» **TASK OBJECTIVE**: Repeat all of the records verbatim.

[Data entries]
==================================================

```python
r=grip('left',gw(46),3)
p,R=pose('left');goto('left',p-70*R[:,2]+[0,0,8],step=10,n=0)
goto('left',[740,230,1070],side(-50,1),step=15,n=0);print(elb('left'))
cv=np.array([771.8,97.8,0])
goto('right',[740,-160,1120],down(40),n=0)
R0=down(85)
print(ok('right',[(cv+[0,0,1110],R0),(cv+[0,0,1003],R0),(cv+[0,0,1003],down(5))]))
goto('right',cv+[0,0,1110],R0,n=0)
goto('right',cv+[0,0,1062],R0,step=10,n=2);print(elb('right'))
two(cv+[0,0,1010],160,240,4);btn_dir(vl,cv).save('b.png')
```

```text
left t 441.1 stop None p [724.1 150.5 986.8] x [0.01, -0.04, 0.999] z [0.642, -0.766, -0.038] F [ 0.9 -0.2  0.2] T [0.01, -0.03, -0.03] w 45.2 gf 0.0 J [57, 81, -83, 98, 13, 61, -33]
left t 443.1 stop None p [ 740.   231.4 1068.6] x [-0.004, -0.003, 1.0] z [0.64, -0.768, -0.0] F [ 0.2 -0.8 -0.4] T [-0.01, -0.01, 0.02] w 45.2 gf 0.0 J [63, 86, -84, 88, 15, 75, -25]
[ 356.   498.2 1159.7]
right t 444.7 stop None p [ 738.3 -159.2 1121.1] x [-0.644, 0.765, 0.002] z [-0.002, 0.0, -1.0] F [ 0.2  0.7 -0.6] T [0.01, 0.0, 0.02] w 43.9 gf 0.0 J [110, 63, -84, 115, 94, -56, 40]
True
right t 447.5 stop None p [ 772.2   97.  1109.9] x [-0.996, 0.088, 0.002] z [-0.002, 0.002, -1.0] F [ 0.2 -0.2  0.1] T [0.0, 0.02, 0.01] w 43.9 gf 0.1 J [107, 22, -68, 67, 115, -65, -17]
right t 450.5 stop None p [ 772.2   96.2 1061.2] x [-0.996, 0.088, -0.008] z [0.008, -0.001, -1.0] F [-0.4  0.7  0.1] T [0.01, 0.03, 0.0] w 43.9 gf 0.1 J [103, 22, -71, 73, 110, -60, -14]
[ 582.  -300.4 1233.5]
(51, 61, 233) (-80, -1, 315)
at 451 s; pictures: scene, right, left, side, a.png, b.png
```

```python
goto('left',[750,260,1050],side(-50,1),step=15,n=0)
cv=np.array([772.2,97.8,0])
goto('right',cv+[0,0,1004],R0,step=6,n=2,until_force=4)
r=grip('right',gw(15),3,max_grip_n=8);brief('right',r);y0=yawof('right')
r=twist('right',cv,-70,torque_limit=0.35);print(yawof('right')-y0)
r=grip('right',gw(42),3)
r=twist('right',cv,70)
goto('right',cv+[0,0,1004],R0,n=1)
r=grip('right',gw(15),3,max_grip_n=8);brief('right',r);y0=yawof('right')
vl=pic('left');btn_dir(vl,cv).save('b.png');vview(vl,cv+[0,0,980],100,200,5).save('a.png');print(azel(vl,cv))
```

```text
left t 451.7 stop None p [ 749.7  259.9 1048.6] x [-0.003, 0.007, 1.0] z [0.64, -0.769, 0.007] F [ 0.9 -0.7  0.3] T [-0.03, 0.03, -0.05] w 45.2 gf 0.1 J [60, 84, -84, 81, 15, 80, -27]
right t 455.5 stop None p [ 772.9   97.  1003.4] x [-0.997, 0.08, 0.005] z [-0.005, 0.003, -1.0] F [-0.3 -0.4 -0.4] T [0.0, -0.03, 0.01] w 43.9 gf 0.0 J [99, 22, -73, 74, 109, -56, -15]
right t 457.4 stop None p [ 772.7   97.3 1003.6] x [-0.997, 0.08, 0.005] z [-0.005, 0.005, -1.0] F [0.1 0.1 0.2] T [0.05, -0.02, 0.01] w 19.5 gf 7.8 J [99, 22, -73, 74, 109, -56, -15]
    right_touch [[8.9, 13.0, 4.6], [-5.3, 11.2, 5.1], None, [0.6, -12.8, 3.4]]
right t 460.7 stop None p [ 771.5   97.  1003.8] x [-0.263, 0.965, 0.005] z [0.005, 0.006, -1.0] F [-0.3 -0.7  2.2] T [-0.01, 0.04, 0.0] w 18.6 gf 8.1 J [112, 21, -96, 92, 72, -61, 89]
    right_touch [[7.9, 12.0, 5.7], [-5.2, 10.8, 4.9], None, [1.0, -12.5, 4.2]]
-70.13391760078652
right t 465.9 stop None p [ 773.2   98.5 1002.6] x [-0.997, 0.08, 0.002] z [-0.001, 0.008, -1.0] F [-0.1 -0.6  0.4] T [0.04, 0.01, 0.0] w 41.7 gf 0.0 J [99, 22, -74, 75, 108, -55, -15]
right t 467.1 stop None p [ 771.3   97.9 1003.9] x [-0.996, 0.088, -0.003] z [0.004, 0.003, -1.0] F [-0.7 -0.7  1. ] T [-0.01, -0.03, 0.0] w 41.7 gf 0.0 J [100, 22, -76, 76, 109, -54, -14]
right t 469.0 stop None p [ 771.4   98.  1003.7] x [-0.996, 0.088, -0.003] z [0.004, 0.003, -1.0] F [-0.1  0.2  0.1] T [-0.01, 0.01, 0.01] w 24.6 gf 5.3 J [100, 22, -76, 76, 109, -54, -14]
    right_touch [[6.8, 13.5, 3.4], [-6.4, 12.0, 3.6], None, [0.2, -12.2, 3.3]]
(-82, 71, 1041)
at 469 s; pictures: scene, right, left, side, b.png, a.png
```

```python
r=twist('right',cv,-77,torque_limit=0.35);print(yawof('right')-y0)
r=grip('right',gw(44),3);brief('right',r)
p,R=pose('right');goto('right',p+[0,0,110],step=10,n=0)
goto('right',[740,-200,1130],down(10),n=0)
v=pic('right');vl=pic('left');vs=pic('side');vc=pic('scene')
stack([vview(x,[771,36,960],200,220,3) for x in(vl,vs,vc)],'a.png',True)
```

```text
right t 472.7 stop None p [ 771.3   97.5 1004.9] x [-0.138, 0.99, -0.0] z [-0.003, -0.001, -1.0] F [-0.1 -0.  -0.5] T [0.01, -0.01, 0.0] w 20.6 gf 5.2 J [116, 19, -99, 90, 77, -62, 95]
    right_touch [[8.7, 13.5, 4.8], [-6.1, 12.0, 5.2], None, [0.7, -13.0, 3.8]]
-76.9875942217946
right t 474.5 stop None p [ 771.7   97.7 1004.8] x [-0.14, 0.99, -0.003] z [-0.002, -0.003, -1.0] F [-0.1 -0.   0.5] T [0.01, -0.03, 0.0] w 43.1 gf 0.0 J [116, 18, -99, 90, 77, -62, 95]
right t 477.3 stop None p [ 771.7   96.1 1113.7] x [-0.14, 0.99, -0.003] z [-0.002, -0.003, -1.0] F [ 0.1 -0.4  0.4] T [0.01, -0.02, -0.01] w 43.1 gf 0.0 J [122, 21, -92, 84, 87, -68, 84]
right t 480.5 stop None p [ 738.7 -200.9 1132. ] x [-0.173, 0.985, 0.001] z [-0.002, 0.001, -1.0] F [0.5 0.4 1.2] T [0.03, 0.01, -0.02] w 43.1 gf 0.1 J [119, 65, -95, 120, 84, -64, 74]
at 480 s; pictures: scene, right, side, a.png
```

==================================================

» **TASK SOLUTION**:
```python
r=grip('left',gw(46),3)
p,R=pose('left');goto('left',p-70*R[:,2]+[0,0,8],step=10,n=0)
goto('left',[740,230,1070],side(-50,1),step=15,n=0);print(elb('left'))
cv=np.array([771.8,97.8,0])
goto('right',[740,-160,1120],down(40),n=0)
R0=down(85)
print(ok('right',[(cv+[0,0,1110],R0),(cv+[0,0,1003],R0),(cv+[0,0,1003],down(5))]))
goto('right',cv+[0,0,1110],R0,n=0)
goto('right',cv+[0,0,1062],R0,step=10,n=2);print(elb('right'))
two(cv+[0,0,1010],160,240,4);btn_dir(vl,cv).save('b.png')
```

```text
left t 441.1 stop None p [724.1 150.5 986.8] x [0.01, -0.04, 0.999] z [0.642, -0.766, -0.038] F [ 0.9 -0.2  0.2] T [0.01, -0.03, -0.03] w 45.2 gf 0.0 J [57, 81, -83, 98, 13, 61, -33]
left t 443.1 stop None p [ 740.   231.4 1068.6] x [-0.004, -0.003, 1.0] z [0.64, -0.768, -0.0] F [ 0.2 -0.8 -0.4] T [-0.01, -0.01, 0.02] w 45.2 gf 0.0 J [63, 86, -84, 88, 15, 75, -25]
[ 356.   498.2 1159.7]
right t 444.7 stop None p [ 738.3 -159.2 1121.1] x [-0.644, 0.765, 0.002] z [-0.002, 0.0, -1.0] F [ 0.2  0.7 -0.6] T [0.01, 0.0, 0.02] w 43.9 gf 0.0 J [110, 63, -84, 115, 94, -56, 40]
True
right t 447.5 stop None p [ 772.2   97.  1109.9] x [-0.996, 0.088, 0.002] z [-0.002, 0.002, -1.0] F [ 0.2 -0.2  0.1] T [0.0, 0.02, 0.01] w 43.9 gf 0.1 J [107, 22, -68, 67, 115, -65, -17]
right t 450.5 stop None p [ 772.2   96.2 1061.2] x [-0.996, 0.088, -0.008] z [0.008, -0.001, -1.0] F [-0.4  0.7  0.1] T [0.01, 0.03, 0.0] w 43.9 gf 0.1 J [103, 22, -71, 73, 110, -60, -14]
[ 582.  -300.4 1233.5]
(51, 61, 233) (-80, -1, 315)
at 451 s; pictures: scene, right, left, side, a.png, b.png
```

```python
goto('left',[750,260,1050],side(-50,1),step=15,n=0)
cv=np.array([772.2,97.8,0])
goto('right',cv+[0,0,1004],R0,step=6,n=2,until_force=4)
r=grip('right',gw(15),3,max_grip_n=8);brief('right',r);y0=yawof('right')
r=twist('right',cv,-70,torque_limit=0.35);print(yawof('right')-y0)
r=grip('right',gw(42),3)
r=twist('right',cv,70)
goto('right',cv+[0,0,1004],R0,n=1)
r=grip('right',gw(15),3,max_grip_n=8);brief('right',r);y0=yawof('right')
vl=pic('left');btn_dir(vl,cv).save('b.png');vview(vl,cv+[0,0,980],100,200,5).save('a.png');print(azel(vl,cv))
```

```text
left t 451.7 stop None p [ 749.7  259.9 1048.6] x [-0.003, 0.007, 1.0] z [0.64, -0.769, 0.007] F [ 0.9 -0.7  0.3] T [-0.03, 0.03, -0.05] w 45.2 gf 0.1 J [60, 84, -84, 81, 15, 80, -27]
right t 455.5 stop None p [ 772.9   97.  1003.4] x [-0.997, 0.08, 0.005] z [-0.005, 0.003, -1.0] F [-0.3 -0.4 -0.4] T [0.0, -0.03, 0.01] w 43.9 gf 0.0 J [99, 22, -73, 74, 109, -56, -15]
right t 457.4 stop None p [ 772.7   97.3 1003.6] x [-0.997, 0.08, 0.005] z [-0.005, 0.005, -1.0] F [0.1 0.1 0.2] T [0.05, -0.02, 0.01] w 19.5 gf 7.8 J [99, 22, -73, 74, 109, -56, -15]
    right_touch [[8.9, 13.0, 4.6], [-5.3, 11.2, 5.1], None, [0.6, -12.8, 3.4]]
right t 460.7 stop None p [ 771.5   97.  1003.8] x [-0.263, 0.965, 0.005] z [0.005, 0.006, -1.0] F [-0.3 -0.7  2.2] T [-0.01, 0.04, 0.0] w 18.6 gf 8.1 J [112, 21, -96, 92, 72, -61, 89]
    right_touch [[7.9, 12.0, 5.7], [-5.2, 10.8, 4.9], None, [1.0, -12.5, 4.2]]
-70.13391760078652
right t 465.9 stop None p [ 773.2   98.5 1002.6] x [-0.997, 0.08, 0.002] z [-0.001, 0.008, -1.0] F [-0.1 -0.6  0.4] T [0.04, 0.01, 0.0] w 41.7 gf 0.0 J [99, 22, -74, 75, 108, -55, -15]
right t 467.1 stop None p [ 771.3   97.9 1003.9] x [-0.996, 0.088, -0.003] z [0.004, 0.003, -1.0] F [-0.7 -0.7  1. ] T [-0.01, -0.03, 0.0] w 41.7 gf 0.0 J [100, 22, -76, 76, 109, -54, -14]
right t 469.0 stop None p [ 771.4   98.  1003.7] x [-0.996, 0.088, -0.003] z [0.004, 0.003, -1.0] F [-0.1  0.2  0.1] T [-0.01, 0.01, 0.01] w 24.6 gf 5.3 J [100, 22, -76, 76, 109, -54, -14]
    right_touch [[6.8, 13.5, 3.4], [-6.4, 12.0, 3.6], None, [0.2, -12.2, 3.3]]
(-82, 71, 1041)
at 469 s; pictures: scene, right, left, side, b.png, a.png
```

```python
r=twist('right',cv,-77,torque_limit=0.35);print(yawof('right')-y0)
r=grip('right',gw(44),3);brief('right',r)
p,R=pose('right');goto('right',p+[0,0,110],step=10,n=0)
goto('right',[740,-200,1130],down(10),n=0)
v=pic('right');vl=pic('left');vs=pic('side');vc=pic('scene')
stack([vview(x,[771,36,960],200,220,3) for x in(vl,vs,vc)],'a.png',True)
```

```text
right t 472.7 stop None p [ 771.3   97.5 1004.9] x [-0.138, 0.99, -0.0] z [-0.003, -0.001, -1.0] F [-0.1 -0.  -0.5] T [0.01, -0.01, 0.0] w 20.6 gf 5.2 J [116, 19, -99, 90, 77, -62, 95]
    right_touch [[8.7, 13.5, 4.8], [-6.1, 12.0, 5.2], None, [0.7, -13.0, 3.8]]
-76.9875942217946
right t 474.5 stop None p [ 771.7   97.7 1004.8] x [-0.14, 0.99, -0.003] z [-0.002, -0.003, -1.0] F [-0.1 -0.   0.5] T [0.01, -0.03, 0.0] w 43.1 gf 0.0 J [116, 18, -99, 90, 77, -62, 95]
right t 477.3 stop None p [ 771.7   96.1 1113.7] x [-0.14, 0.99, -0.003] z [-0.002, -0.003, -1.0] F [ 0.1 -0.4  0.4] T [0.01, -0.02, -0.01] w 43.1 gf 0.0 J [122, 21, -92, 84, 87, -68, 84]
right t 480.5 stop None p [ 738.7 -200.9 1132. ] x [-0.173, 0.985, 0.001] z [-0.002, 0.001, -1.0] F [0.5 0.4 1.2] T [0.03, 0.01, -0.02] w 43.1 gf 0.1 J [119, 65, -95, 120, 84, -64, 74]
at 480 s; pictures: scene, right, side, a.png
```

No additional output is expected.